UK Jazz News

Emilia Mårtensson – ‘Loredana’

London-based Swedish singer Emilia Mårtensson’s jazz-folk Loredana is named after her “crazy whirlwind of a mother”. It’s a kind of sequel to her 2014 album Ana, which described her grandmother’s migration from Slovenia to Sweden.

Throughout the album, mothers feature strongly in Mårtensson’s own songs. For There (Reversed Lullaby) she asked her audience, via her website, for thoughts on their mothers: descriptions, memories, stories and regrets, to be woven into her lyric. This and three other songs are co-written with the album’s guitarist, the excellent Italian London-based Luca Boscagin. There is slow, with trip-hop backbeat, uneasy grooves and guitar laced with chorus. The intimate, close-miked vocals fade into the distance for wordless lines alongside Fulvio Sigurta’s gorgeous muted trumpet. His tone isn’t unlike his compatriot Enrico Rava. The mood is emotional, with a clear-eyed lack of sentimentality.

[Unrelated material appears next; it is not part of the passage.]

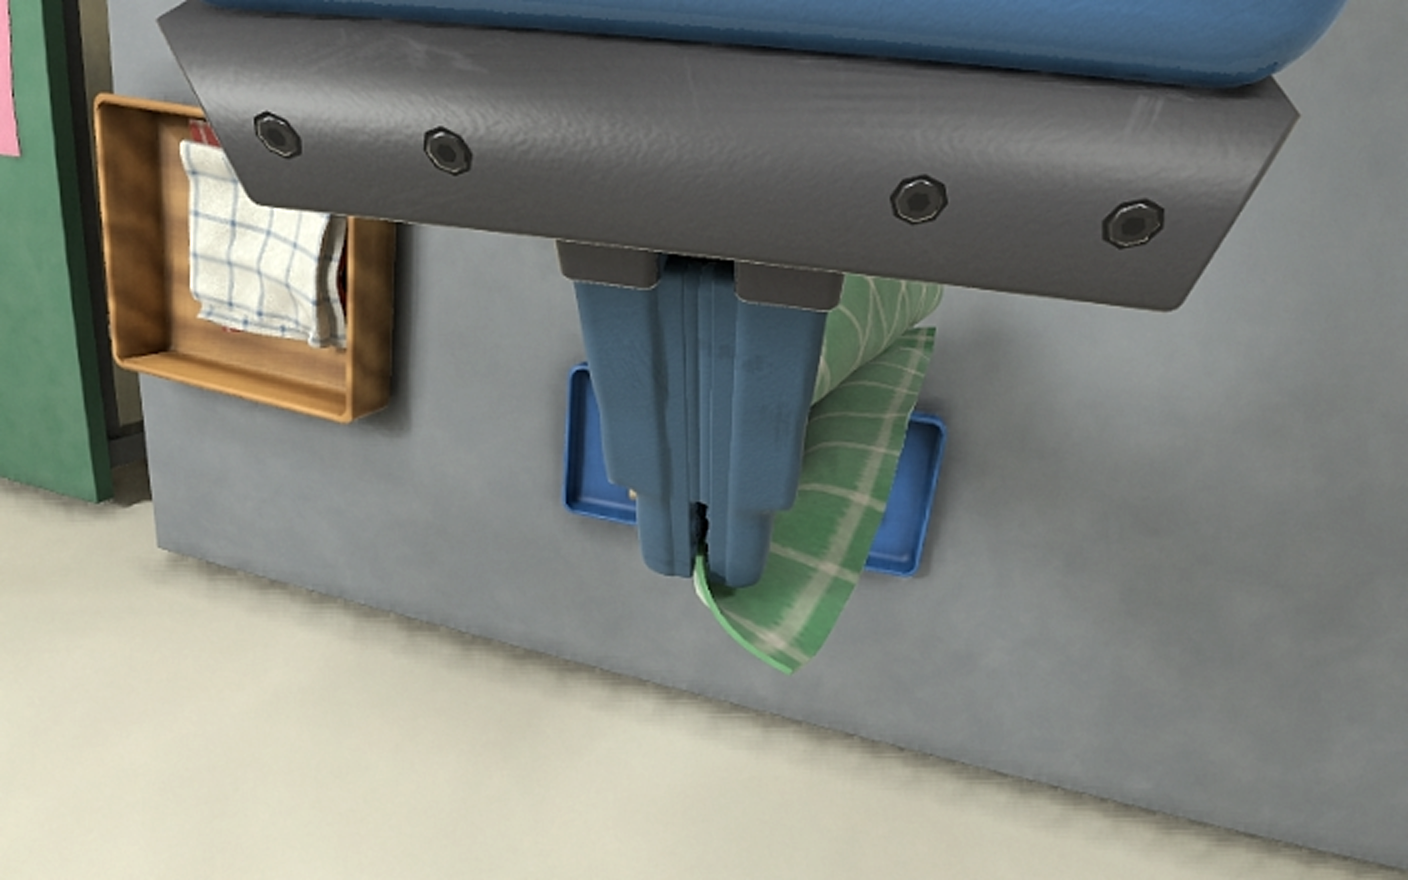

Loredana’s breathy vocal smooths the unsettling Lionel Loueke-ish guitar patterns; she muses on her mother’s influence: “We were kept like fallow gardens all this time, waiting for the wind to come.” There’s a sublime moment in a whirlwind rush as the instruments slide up into the drama of Adriano Adewale’s percussion. Sigurta’s keening trumpet falls into free jazz, as the hurricane builds again. (Special mention for the album’s producer Chris Hyson.) Mårtensson’s One More for Ana reflects her love of 70s singer songwriters. It’s a touching memory of her grandmother focused on domestic detail, with silvery steel-strung guitar.

Aino is based on a Finnish folk tale about a bad mother: the daughter dies to avoid a forced marriage. It’s a seam mined by Sinnikka Langeland; here the guitar resembles Langeland’s Finnish kantele behind the melancholy vocal and winding trumpet counter melodies. Mårtensson grew up singing Swedish folk songs. The traditional Jag Unnar Dig Ändå Allt Gott (“Still, I treat you well”) is given a Scandi noir treatment, with melted distant electronica in forests of reverb, the voice pure then flickering breathily.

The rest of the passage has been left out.